Si tocca qui uno dei paradossi dell'intervento della voce del Sommo Pontefice nella vita internazionale: il potere di amplificare il magistero mediante la parola generò progressivamente il dovere della parola, che colpisce più della lettura di un'enciclica e di un'esortazione apostolica. La grande difficoltà di Pio XII di fronte alle facoltà straordinarie che gli conferiva la radio consistette nell'equilibrare gli sforzi diplomatici della Santa Sede con il supporto circostanziato del messaggio della pace e dell'amore proprio della Chiesa cattolica e del ministero del Pontefice.
In termini di magistero, per l'immagine della Santa Sede durante la guerra, e più precisamente nell'evoluzione della seconda guerra mondiale, non fu tanto evidente come lo è oggi che esso non disponeva di alcuna arma prescrittiva e che il suo potere di giudizio era isolato perché distaccato dall'ordine del sapere. D'altra parte, l'azione della Santa Sede non era priva di campi in cui esprimersi.
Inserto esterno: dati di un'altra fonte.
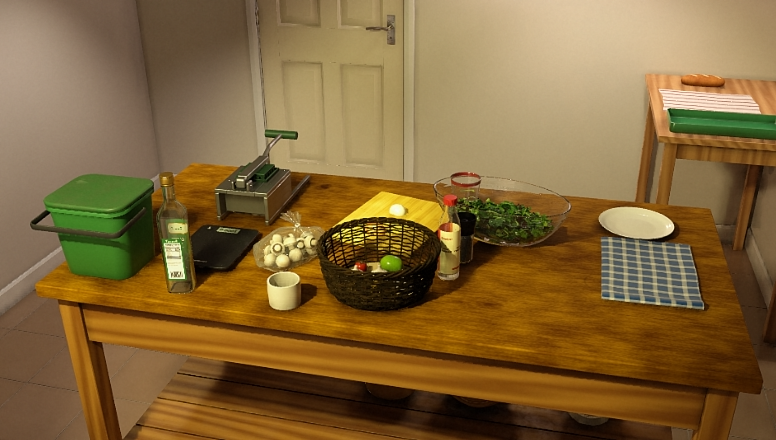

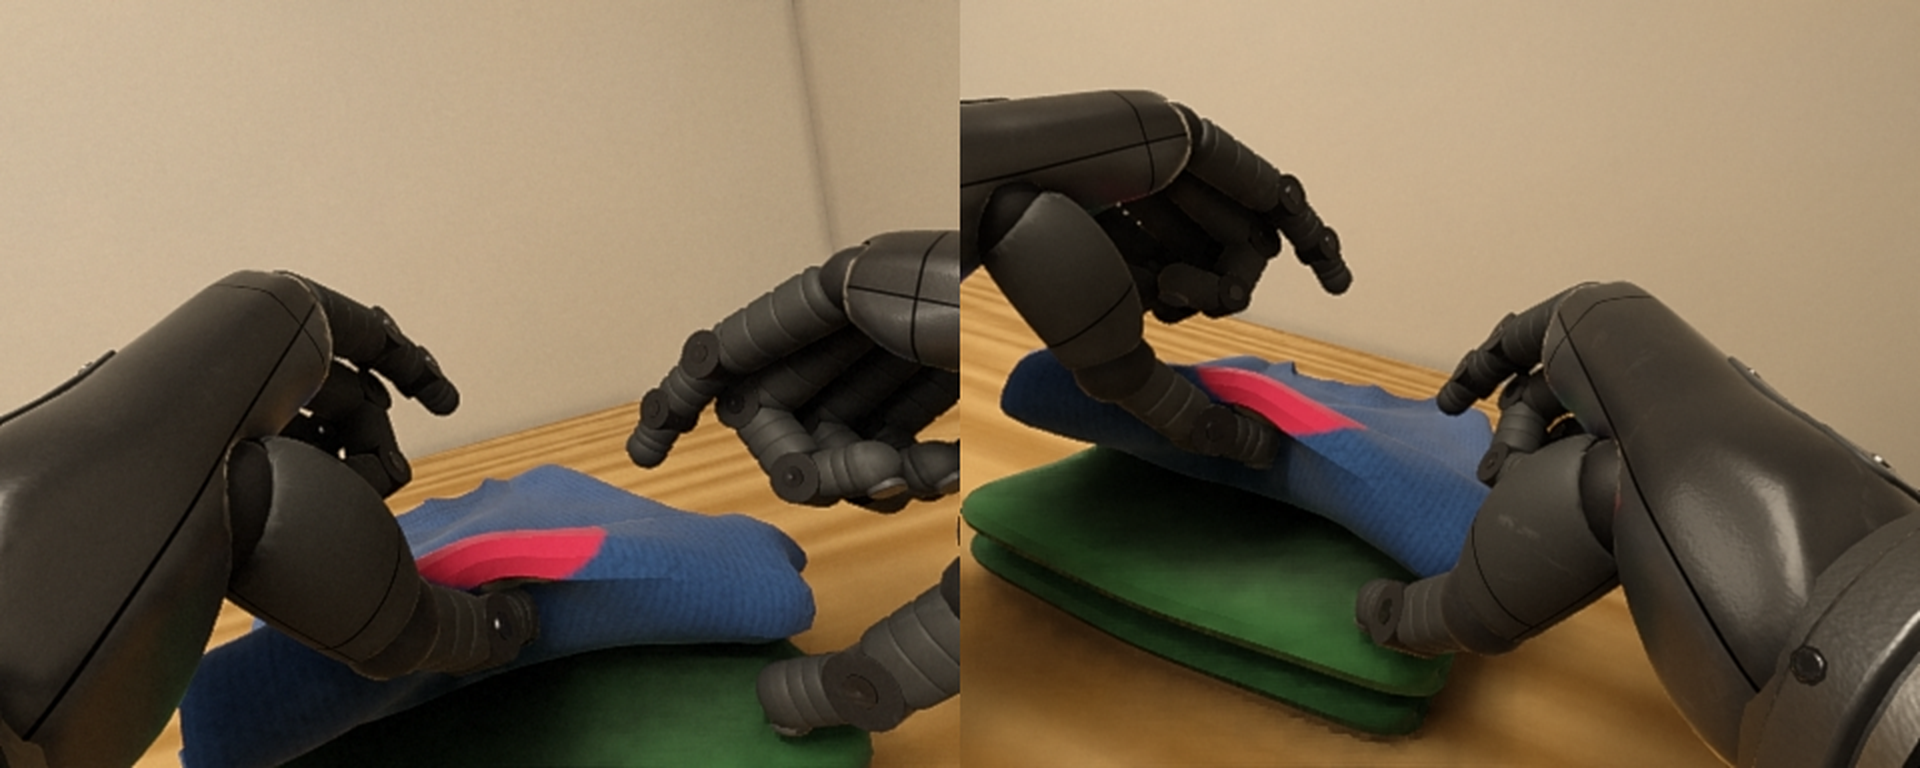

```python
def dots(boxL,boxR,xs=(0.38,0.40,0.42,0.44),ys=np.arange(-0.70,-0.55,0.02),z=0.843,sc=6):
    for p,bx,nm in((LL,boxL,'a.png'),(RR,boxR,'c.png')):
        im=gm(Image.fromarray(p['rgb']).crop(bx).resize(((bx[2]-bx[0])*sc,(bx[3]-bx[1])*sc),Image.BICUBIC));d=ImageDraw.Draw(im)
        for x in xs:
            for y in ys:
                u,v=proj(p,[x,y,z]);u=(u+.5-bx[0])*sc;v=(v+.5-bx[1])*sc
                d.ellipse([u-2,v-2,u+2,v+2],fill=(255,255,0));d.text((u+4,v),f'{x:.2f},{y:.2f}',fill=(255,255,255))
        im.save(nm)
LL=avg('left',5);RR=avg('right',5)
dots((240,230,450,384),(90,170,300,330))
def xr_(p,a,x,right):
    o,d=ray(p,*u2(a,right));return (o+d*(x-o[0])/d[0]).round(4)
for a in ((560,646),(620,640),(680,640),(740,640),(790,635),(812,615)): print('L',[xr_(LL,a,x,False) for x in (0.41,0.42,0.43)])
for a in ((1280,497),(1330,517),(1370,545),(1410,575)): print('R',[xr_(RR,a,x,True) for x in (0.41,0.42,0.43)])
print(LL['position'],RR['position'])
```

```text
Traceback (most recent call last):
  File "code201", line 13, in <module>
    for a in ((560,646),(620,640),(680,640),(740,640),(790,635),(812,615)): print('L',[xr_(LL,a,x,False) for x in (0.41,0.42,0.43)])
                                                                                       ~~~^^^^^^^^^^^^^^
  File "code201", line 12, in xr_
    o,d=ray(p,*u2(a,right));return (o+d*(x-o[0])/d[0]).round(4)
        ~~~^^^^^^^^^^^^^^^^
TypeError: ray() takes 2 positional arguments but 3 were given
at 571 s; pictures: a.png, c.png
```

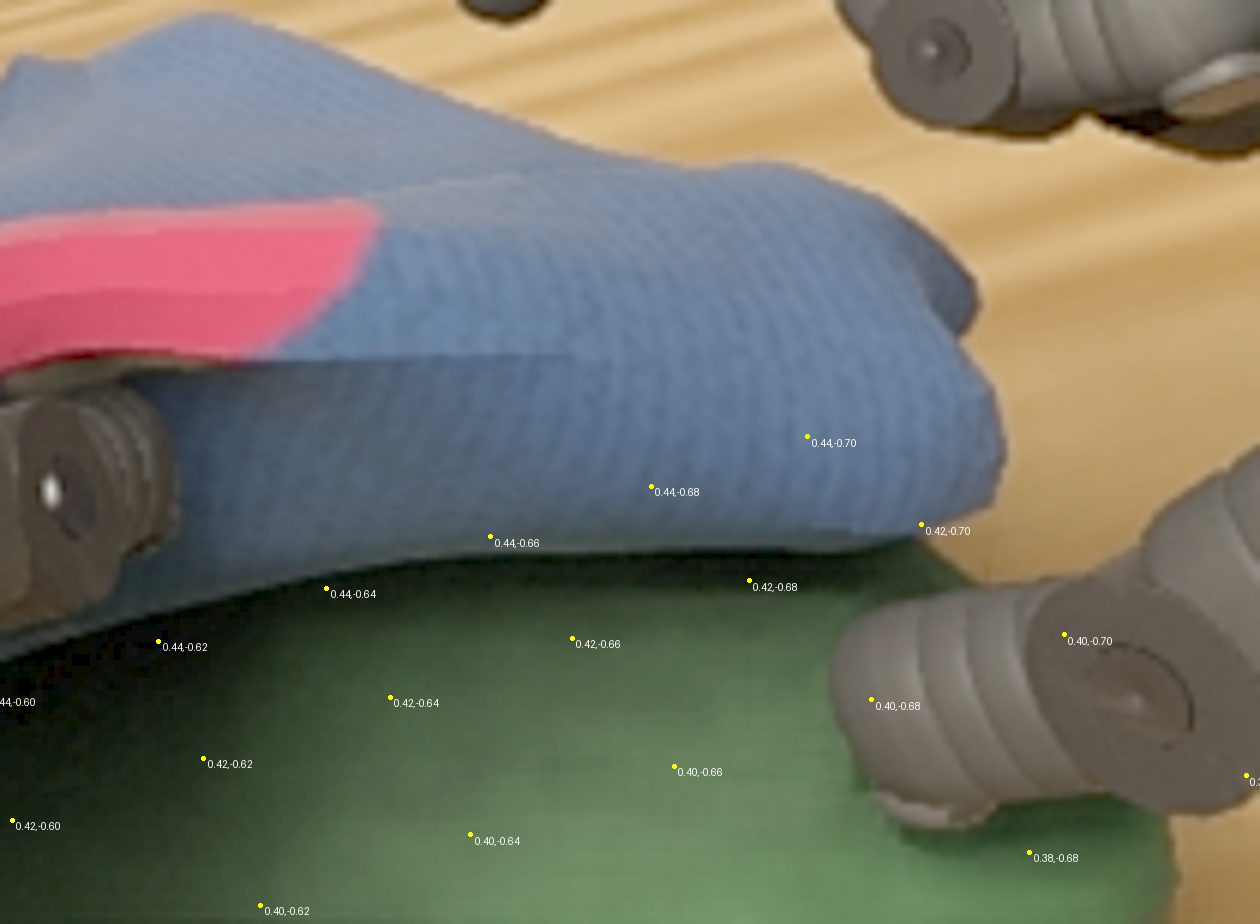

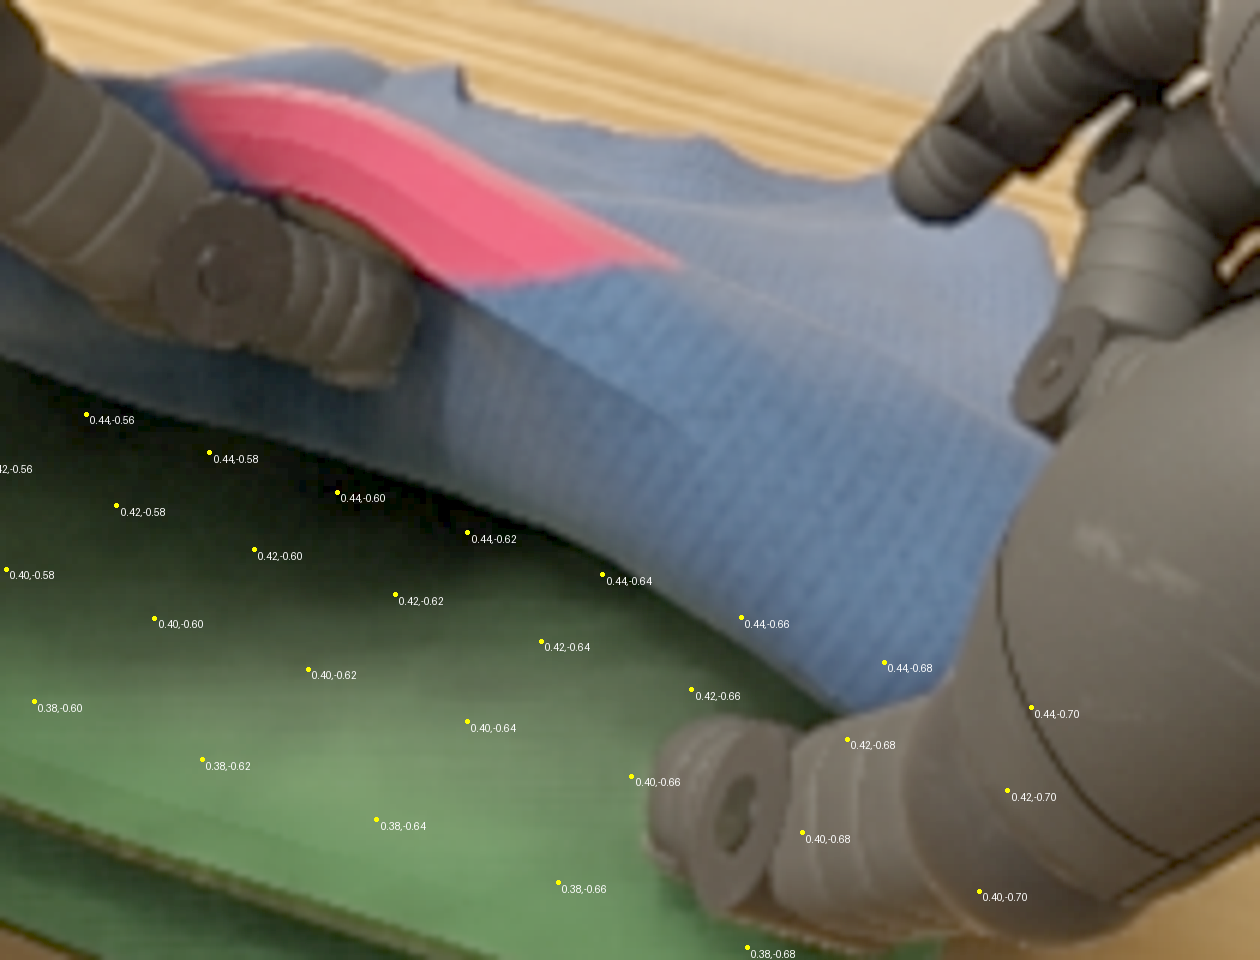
Fu appunto il caso dei prigionieri di guerra (situazione cui Pio XII pensò dal 1939, preoccupandosi della famiglia), l'area degli aiuti materiali e della raccolta di certe informazioni. Se l'anno 1939 fu quello di una strana guerra con l'invasione della Polonia il settembre 1939, su cui la Santa Sede non si espresse, l'anno 1940 spinse Pio XII ad alzare la voce. Così si concateneranno i "radiomessaggi sovversivi", per riprendere l'espressione di Andrea Tornielli, diffusi regolarmente alla vigilia di Natale a partire dal 1940 e dei quali il più celebre è quello del 24 dicembre 1942. Essi svilupperanno gradualmente la teologia politica del Sommo Pontefice nel contesto di un conflitto, nel quale tutte le parti impegnate volevano che il loro sforzo aprisse un nuovo ordine. Pio XII disponeva di una saggia competenza giuridica che gli assicurava le prospettive pratiche della teologia morale, fondanti la giustizia e la carità. Sviluppò chiaramente questo punto di vista aperto al futuro attinente il necessario ricorso alla voce della Chiesa.
"Il 24 dicembre 1940 - scrive Tornielli - il Papa rivolge un importante discorso al collegio cardinalizio e alla Curia romana, chiedendo al mondo di ascoltare la voce della Chiesa. Solo così "l'intera umanità, come ciascuna Nazione in particolare, uscirà dall'odierna dolorosa e sanguinosa scuola più saggia, sperimentata e matura; saprà distinguere con limpidi occhi la verità dall'apparenza ingannatrice; e aprirà e tenderà l'orecchio alla voce della ragione, piacevole o meno, e lo chiuderà alla vuota retorica dell'errore; si formerà un convincimento della realtà, che prenderà sul serio l'attuazione del diritto e della giustizia, non solo quando si tratterà di esigere l'adempimento delle proprie ma anche quando si dovranno soddisfare le giuste richieste altrui"".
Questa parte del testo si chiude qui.